Ibnu Katsir menafsirkan ayat ini sebagai berikut, “Artinya tatkala mereka (Bani Israil) bersabar menerima perintah Allah  dan meninggalkan apa yang dilarang dan membenarkan apa yang dibawa para rasul dan bersedia mengikuti mereka, maka timbullah dari kalangan mereka pemimpin yang akan menunjukkan jalan kepada kebenaran dengan perintah Allah , menyeru kepada kebaikan, menyuruh orang berbuat makruf, dan mencegah berbuat mungkar.

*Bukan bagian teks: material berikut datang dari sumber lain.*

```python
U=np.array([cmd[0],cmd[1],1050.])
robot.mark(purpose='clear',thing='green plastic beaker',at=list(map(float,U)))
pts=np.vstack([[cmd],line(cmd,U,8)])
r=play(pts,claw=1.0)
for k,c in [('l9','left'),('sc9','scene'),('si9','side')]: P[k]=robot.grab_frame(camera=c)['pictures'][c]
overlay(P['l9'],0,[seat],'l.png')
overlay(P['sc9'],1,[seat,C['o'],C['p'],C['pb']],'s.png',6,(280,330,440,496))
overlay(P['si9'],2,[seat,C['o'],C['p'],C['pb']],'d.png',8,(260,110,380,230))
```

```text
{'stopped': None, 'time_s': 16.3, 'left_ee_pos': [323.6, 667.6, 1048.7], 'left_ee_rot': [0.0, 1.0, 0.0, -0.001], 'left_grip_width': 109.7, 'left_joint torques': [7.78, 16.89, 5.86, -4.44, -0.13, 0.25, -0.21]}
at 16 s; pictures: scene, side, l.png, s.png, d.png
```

Tetapi ketika mereka mengganti, menukar, dan menta’wilkan arti ayat suci dari maksud yang sebenarnya, Allah  mencabut maqam kepemimpinan itu dan jadilah hati mereka keras dan kasar sehingga berani merubah ayat-ayat Allah  dari tempat yang sebenarnya maka mereka tidak lagi beramal shalih dan berakidah yang benar.”

Oleh karena itu ketika Nabi Ibrahim  meminta kepada Allah  agar Imamah diberikan juga kepada anak cucunya, Allah  menjawab, “Tidaklah akan mencapai perjanjian-Ku kepada orang-orang yang zalim.”

Permintaan beliau dikabulkan oleh Allah , bahwa di kalangan keturunannya ada yang dijadikan sebagai Imam sebagai pelanjutnya tetapi janji itu tidak berlaku bagi keturunannya yang zalim yaitu yang tidak mengikuti petunjuk Allah  sehingga menempatkan sesuatu bukan pada tempatnya.

Keturunan beliau terbagi menjadi dua, yaitu Bani Ismail dan Bani Israil. Pada dua cabang keturunan ini terdapat banyak orang yang menjadi Imam panutan manusia dengan diangkat oleh Allah  menjadi nabi, seperti Yusuf, Musa, Daud, Sulaiman, Isa  dari Bani Israil dan terakhir Nabi Muhammad  dari Bani Ismail. Tetapi dari keturunan beliau juga ada yang zalim seperti kaum Zionis saat ini.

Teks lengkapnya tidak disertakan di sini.